At one evening cocktail party in the summer of 1985, Diana, Andrew, Fergie and 20 or so other young people had gathered. The evening was going swimmingly when the phone rang. It was the queen.

The hostess shouted, "Andrew, it's your mother on the phone."

"What the hell does she want?" he asked in a loud voice.

"I don't know. I'll ask," came the reply.

A second or two later the hostess shouted, "She wants to know whether you will be home for dinner tonight."

Andrew called to her above the noise of the conversation, "Tell her no. I'm out enjoying myself."

He turned to the group around him, which included Diana and Fergie, and said, "If she thinks I'm going back to a boring old dinner at the palace she's in for a shock." Diana roared with laughter.

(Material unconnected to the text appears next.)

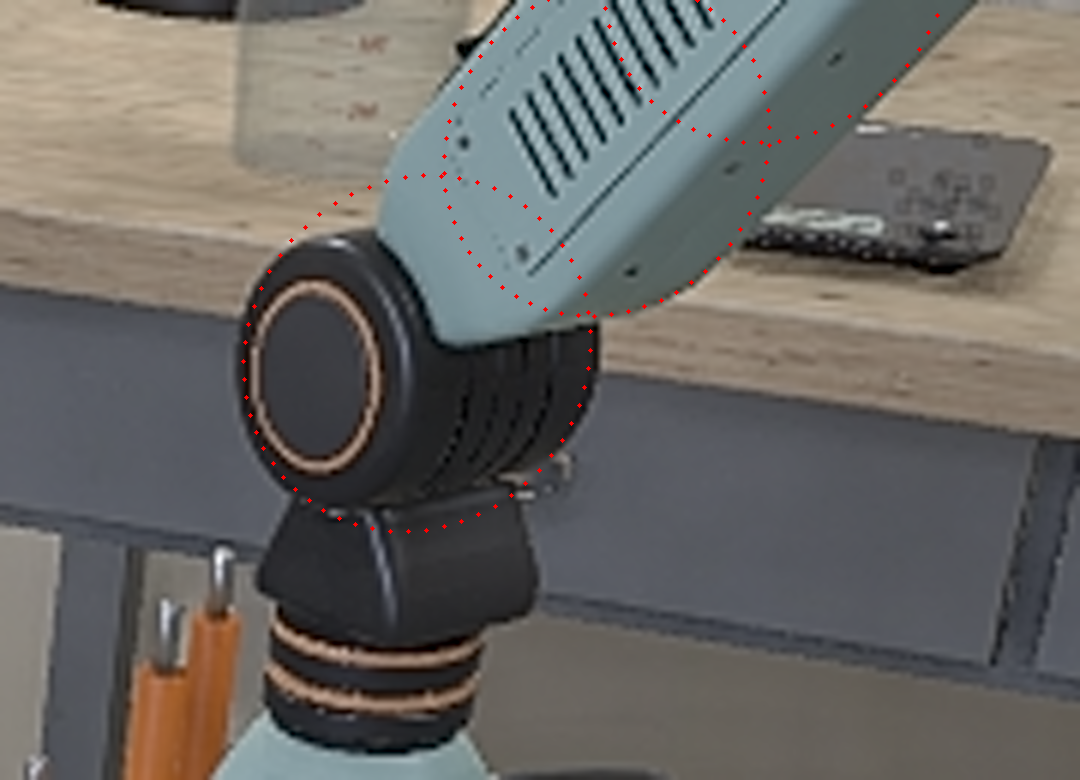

Diana started to enjoy alcoholic drinks, something she'd rarely done before. She started to unbend and forget the rules of etiquette which had been drummed into her by Charles and the royal advisers. She cast off her inhibitions and behaved like a normal, decidedly unroyal, person. She was no longer confined by the restrictions and protocol of Kensington Palace, and the need to keep up appearances in front of the staff.

The more she socialized with her new set of friends, the more she realized the difference between her husband and the dashing young men she met. She realized she had far more in common with these young profligates, whose idea of a good time was to laugh boisterously and throw bread rolls at each other in a restaurant or drink too much bubbly. Anything but serious conversation.

Charles and Diana started having more rows. Diana was determined to continue her newfound, hedonistic life, and damn the consequences.